Review

“Next to Normal” at Wyndham’s Theatre

Jeremy Malies in the West End
1 July 2024

Give this your best attention if you want to see a musical investigate mental breakdown and (without any conspiracy-theory posturing) make accusations about “Big Pharma” prescription drug misuse by patients and consulting physicians in the US. Dodge it if you want a feel-good evening at the theatre, though the interchanges can be creasingly funny with cast members landing the many good gags satirizing middle-class entitlement across everybody from high-school pupils to celebrity psychiatrists. 

 

Jamie Parker and Jack Wolfe.
Photo credit: Marc Brenner.

After a run at the Donmar Warehouse last autumn Michael Longhurst’s production of this 2008 Tony Award-winning rock musical (music Tom Kitt, lyrics and book Brian Yorkey) consciously tests an audience’s ability to empathize for the 145-minute (including interval) running time. I found it gruelling and could have done with some sugar to help the Pfizer (an occasional corporate target) pills go down.  

Affluent suburban mother Diana played by Caissie Levy resorts to or is fobbed off with (the book leaves matters balanced) a cocktail of anti-depressants after a bereavement. Playing her son, Jack Wolfe has to project an ethereal quality at which he excels. His version of (perhaps the signature number) “I Am the One” with some part-singing with Levy sees him explore the darkness of his character forensically.

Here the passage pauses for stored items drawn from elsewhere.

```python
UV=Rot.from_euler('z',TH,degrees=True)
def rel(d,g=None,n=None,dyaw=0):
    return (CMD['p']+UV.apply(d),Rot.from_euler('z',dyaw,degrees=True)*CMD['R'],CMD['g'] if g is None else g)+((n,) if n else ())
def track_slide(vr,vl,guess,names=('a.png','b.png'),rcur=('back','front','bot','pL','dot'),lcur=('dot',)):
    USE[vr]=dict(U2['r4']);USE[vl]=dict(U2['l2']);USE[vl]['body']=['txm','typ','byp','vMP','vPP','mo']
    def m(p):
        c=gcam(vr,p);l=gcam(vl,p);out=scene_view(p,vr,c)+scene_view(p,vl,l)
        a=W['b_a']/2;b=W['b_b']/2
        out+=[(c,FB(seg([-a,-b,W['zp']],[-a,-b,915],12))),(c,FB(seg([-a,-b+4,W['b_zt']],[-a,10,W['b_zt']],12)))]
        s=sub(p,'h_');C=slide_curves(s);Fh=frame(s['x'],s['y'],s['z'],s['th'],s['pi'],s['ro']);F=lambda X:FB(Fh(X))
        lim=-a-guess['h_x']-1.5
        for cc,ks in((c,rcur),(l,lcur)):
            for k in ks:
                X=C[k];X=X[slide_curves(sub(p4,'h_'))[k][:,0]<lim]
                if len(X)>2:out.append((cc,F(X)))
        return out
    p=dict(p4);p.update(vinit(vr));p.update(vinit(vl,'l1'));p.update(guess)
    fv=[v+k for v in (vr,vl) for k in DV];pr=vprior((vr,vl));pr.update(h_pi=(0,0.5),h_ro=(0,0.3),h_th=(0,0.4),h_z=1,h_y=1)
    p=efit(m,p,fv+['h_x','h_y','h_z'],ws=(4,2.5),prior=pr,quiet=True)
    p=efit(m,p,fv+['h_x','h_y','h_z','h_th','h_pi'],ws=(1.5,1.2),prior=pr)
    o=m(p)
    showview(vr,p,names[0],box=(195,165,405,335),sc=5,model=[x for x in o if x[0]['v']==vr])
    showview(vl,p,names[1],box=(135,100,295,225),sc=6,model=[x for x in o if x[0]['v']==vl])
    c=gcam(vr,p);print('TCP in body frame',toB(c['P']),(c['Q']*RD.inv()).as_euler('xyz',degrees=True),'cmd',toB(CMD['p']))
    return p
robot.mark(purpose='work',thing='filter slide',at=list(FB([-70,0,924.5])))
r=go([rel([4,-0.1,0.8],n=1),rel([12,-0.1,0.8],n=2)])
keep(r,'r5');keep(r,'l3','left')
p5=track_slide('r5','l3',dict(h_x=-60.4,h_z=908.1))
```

Wolfe has to negotiate philosophical couplets in his lyrics such as “I am more than memory / I am what might be”. You leave the theatre understanding why the family will remain in unalloyed pain. 

Levy’s depiction of the frenzied activity that can accompany a bipolar disorder is scary and never more so than when she decides to make the children’s school sandwiches on the floor. Bread flies across a minimalist set (comment on the family’s chic Bauhaus aesthetics not a conscious decision by designer Chloe Lamford) that includes the seemingly obligatory island kitchen. Lamford’s design uses a revolve which is sometimes a whirligig of time spinning characters back to their own childhood or that of a loved one.  

Not a lot happens physically; director Longhurst understands that the key action is exploration of Diana’s psyche, and like a heroine from ancient Greece, she passes through an underworld that is mental illness. Levy establishes this within seconds when she tells the family that she feels she is only looking in on her life. Depiction of the collateral damage for husband Dan (Jamie Parker) and daughter Natalie (Eleanor Worthington-Cox) constitutes some of the finest acting of the night. But damaged or not, Worthington-Cox has great touch with her character’s put-downs of her relatives and boyfriend. 

Lighting by Lee Curran often places rectangles of strip lights around the characters which I took as indicating how hard it is for them to truly communicate. Barriers are everywhere. Tal Rosner’s video projects whirling ellipses on the rear walls which I interpreted as Diana’s brain fog.  

And the title Next to Normal? I take it that Diana’s course of electroconvulsive therapy (the set changes between the acts to include a clinic) and bulging medicine cabinet come achingly close to curing her. Psychotherapy, just like sport, is all about fine margins. As Levy plays with her child’s toy car on the apron of the stage, she is teetering (I believe) on full recovery. 

And the decent gags? I loved Natalie’s question (she is a Mozart buff) to jazz-playing stoner boyfriend Jack Ofrecio: “How do you know when you’ve got it right?” The darker (almost gallows) humour has characters agreeing that people who believe they are happy just haven’t thought it through sufficiently! Could there be a few tweaks to the book for British audiences? When Natalie belittles her parents for choosing Portland as their elopement destination, I don’t get the joke. 

All the cast are world-class vocalists and even when asked to sing numbers that span rock, country, and pop, they are equally at home in each genre.  

You don’t win a Pulitzer Prize (2010 after a run at the Booth Theatre, New York) with crude diatribe. There is no tying-up of loose ends here and no prediction as to how any of the characters will fare though Diana seems confident that she will not degenerate into a soccer mom. When Natalie begins swallowing handfuls of uppers herself, a poignant moment has Ofrecio, who is watching this, sing: “No, I want who I knew. / She’s somewhere in you.” But Yorkey is far too subtle and thoughtful to simply dismiss conventional medicine as a solution for those who are depressed and grieving.  

And yet, after this critique of medics who reach too readily for the prescription pad, I might just listen to the next influencer on social media who tells me to embrace the natural. Like Rent (also a Pulitzer winner) this is a musical that expands both the framework and vocabulary of its genre. Raw, uncompromising, and full of tough love. Wonderful.